Developing a smart structure using integrated DDA/ISMP and semi-active variable stiffness device  

Karami, Kaveh (Faculty of Department of Civil Engineering, University of Kurdistan)
Nagarajaiah, Satish (Faculty of Departments of Civil and Environmental Engineering, and Mechanical Engineering and Material Science, Rice University)
Amini, Fereidoun (Faculty of School of Civil Engineering, Iran University of Science & Technology)
Publication Information
Smart Structures and Systems / v.18, no.5, 2016 , pp. 955-982 More about this Journal
Abstract
Recent studies integrating vibration control and structural health monitoring (SHM) use control devices and control algorithms to enable system identification and damage detection. In this study real-time SHM is used to enhance structural vibration control and reduce damage. A newly proposed control algorithm, including integrated real-time SHM and semi-active control strategy, is presented to mitigate both damage and seismic response of the main structure under strong seismic ground motion.

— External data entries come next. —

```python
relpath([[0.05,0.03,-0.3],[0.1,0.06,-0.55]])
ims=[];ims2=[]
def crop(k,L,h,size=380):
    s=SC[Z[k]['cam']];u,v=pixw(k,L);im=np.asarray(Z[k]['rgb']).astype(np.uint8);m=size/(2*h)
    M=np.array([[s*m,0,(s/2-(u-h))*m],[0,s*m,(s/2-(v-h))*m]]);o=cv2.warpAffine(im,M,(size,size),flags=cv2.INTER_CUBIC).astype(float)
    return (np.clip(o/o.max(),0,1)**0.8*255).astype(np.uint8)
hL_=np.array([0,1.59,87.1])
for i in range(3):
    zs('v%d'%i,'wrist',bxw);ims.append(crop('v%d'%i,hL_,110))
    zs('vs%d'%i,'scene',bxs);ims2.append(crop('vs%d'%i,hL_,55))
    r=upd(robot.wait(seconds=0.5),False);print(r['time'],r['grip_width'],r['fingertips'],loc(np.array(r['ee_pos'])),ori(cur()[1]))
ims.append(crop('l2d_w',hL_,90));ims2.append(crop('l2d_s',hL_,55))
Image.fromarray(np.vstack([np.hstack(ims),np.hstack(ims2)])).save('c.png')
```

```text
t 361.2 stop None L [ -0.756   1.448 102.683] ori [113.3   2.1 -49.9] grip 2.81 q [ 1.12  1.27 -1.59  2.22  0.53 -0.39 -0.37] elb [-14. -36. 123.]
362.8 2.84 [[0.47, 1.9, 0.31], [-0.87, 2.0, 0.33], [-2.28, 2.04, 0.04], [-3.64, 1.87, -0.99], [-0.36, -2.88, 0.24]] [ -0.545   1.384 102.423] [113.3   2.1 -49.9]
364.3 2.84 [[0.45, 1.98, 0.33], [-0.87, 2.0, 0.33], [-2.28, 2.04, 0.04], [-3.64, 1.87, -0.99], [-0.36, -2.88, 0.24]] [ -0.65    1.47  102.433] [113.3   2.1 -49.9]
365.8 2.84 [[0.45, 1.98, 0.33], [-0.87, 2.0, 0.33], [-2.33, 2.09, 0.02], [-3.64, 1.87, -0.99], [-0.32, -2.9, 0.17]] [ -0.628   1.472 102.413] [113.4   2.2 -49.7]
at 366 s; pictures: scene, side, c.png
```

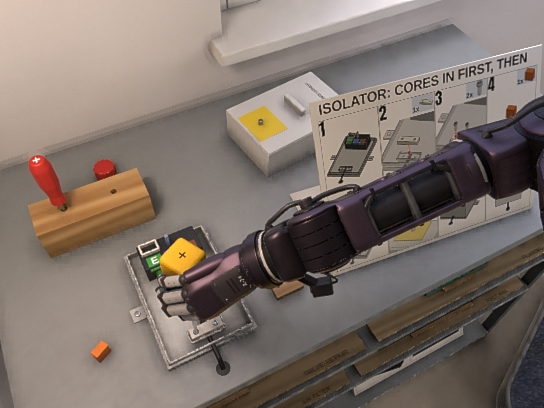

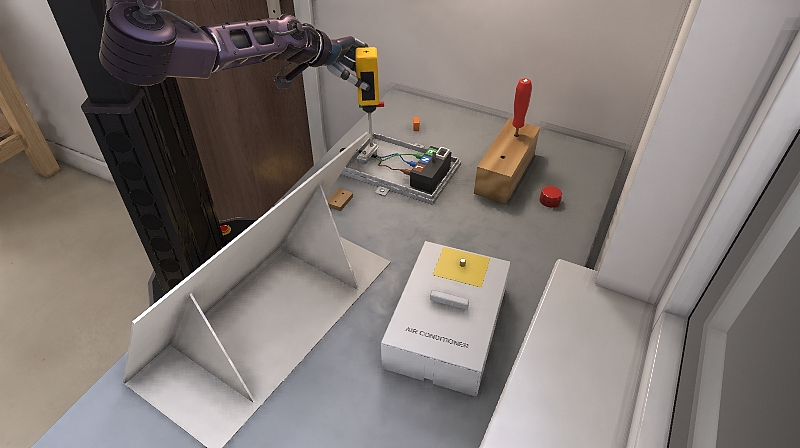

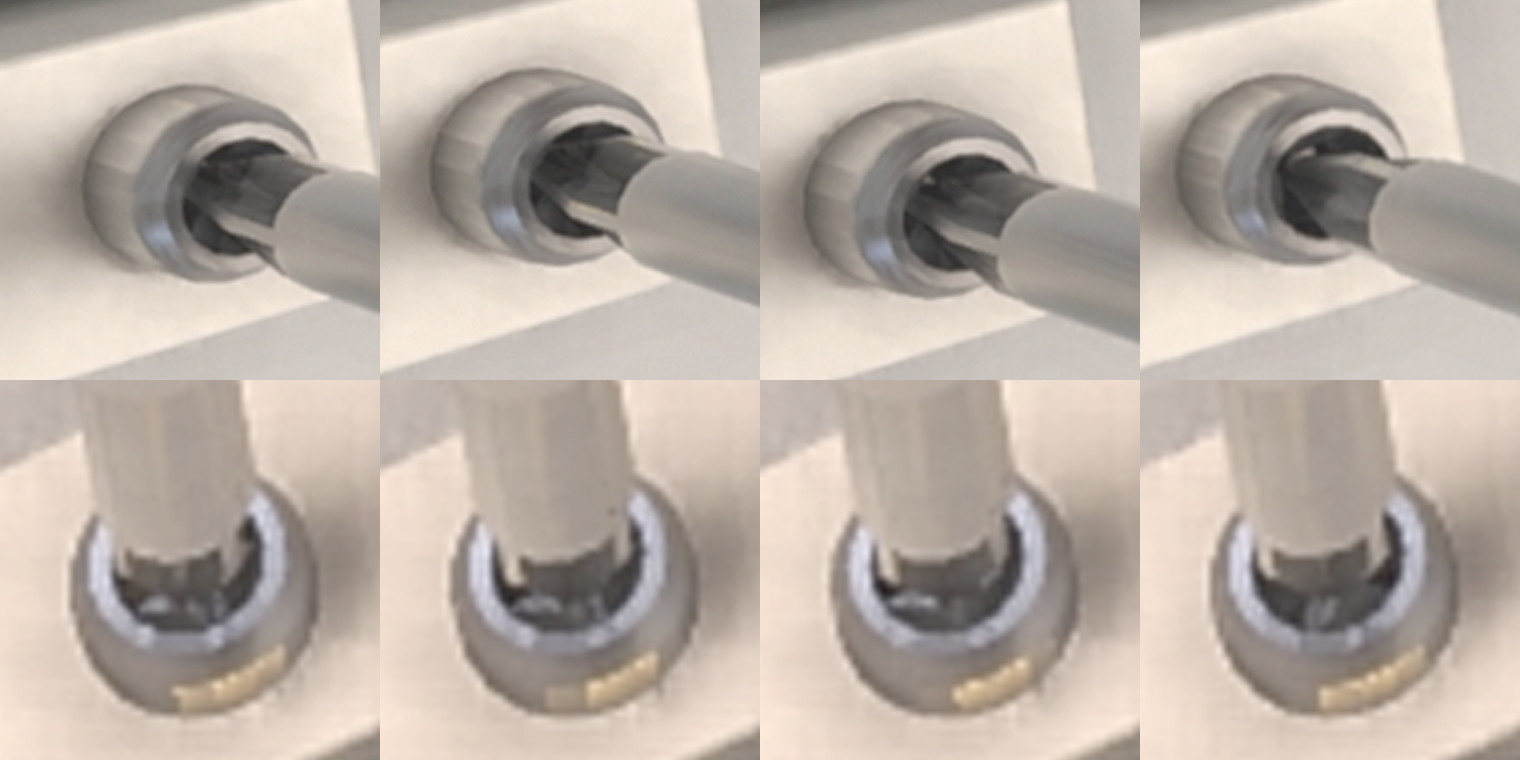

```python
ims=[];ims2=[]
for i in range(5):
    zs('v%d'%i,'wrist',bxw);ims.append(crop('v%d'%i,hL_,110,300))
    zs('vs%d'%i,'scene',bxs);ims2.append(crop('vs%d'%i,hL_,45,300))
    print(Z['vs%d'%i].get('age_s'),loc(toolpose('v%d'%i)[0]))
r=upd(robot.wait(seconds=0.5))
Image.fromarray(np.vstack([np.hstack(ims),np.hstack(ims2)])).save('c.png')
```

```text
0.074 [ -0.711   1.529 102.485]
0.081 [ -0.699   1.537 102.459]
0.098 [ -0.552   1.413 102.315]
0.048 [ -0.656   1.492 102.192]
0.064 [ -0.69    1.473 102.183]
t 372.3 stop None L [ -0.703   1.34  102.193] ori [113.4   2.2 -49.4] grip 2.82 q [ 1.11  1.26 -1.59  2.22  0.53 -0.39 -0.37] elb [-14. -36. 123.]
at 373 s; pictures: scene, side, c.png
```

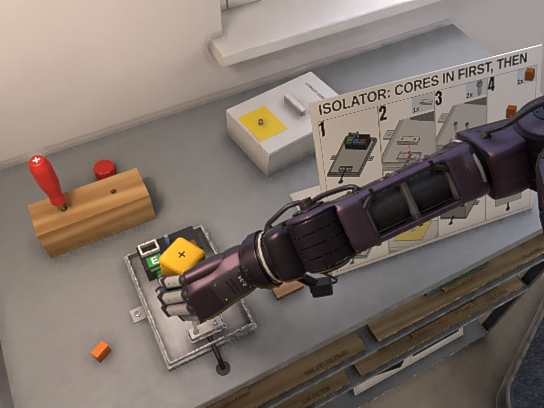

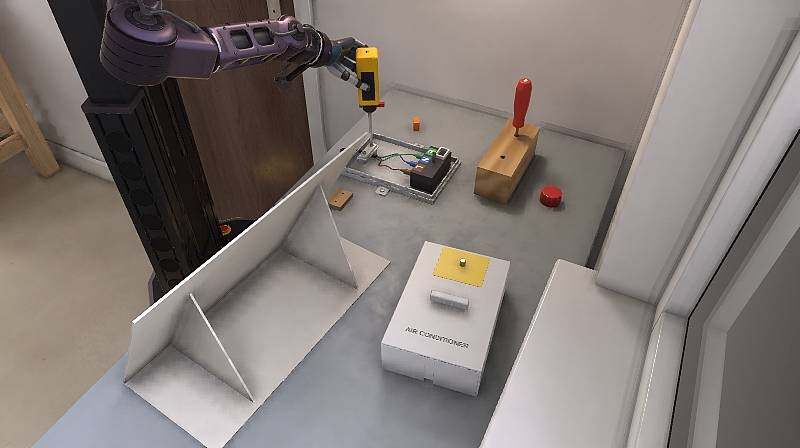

The semi-active independently variable stiffness (SAIVS) device is used as semi-active control device in this investigation. The proper stiffness of SAIVS device is obtained using a new developed semi-active control algorithm based on real-time damage tracking of structure by damage detection algorithm based on identified system Markov parameters (DDA/ISMP) method. A three bay five story steel braced frame structure, which is equipped with one SAIVS device at each story, is employed to illustrate the efficiency of the proposed algorithm. The obtained results show that the proposed control algorithm could significantly decrease damage in most parts of the structure. Also, the dynamic response of the structure is effectively reduced by using the proposed control algorithm during four strong earthquakes. In comparison to passive on and off cases, the results demonstrate that the performance of the proposed control algorithm in decreasing both damage and dynamic responses of structure is significantly enhanced than the passive cases. Furthermore, from the energy consumption point of view the maximum and the cumulative control force in the proposed control algorithm is less than the passive-on case, considerably.
Keywords
structural health monitoring; real-time damage detection algorithm based on identified system Markov parameters; variable stiffness device; semi-active control; system identification; damage control;
Citations & Related Records
Times Cited By KSCI : 2  (Citation Analysis)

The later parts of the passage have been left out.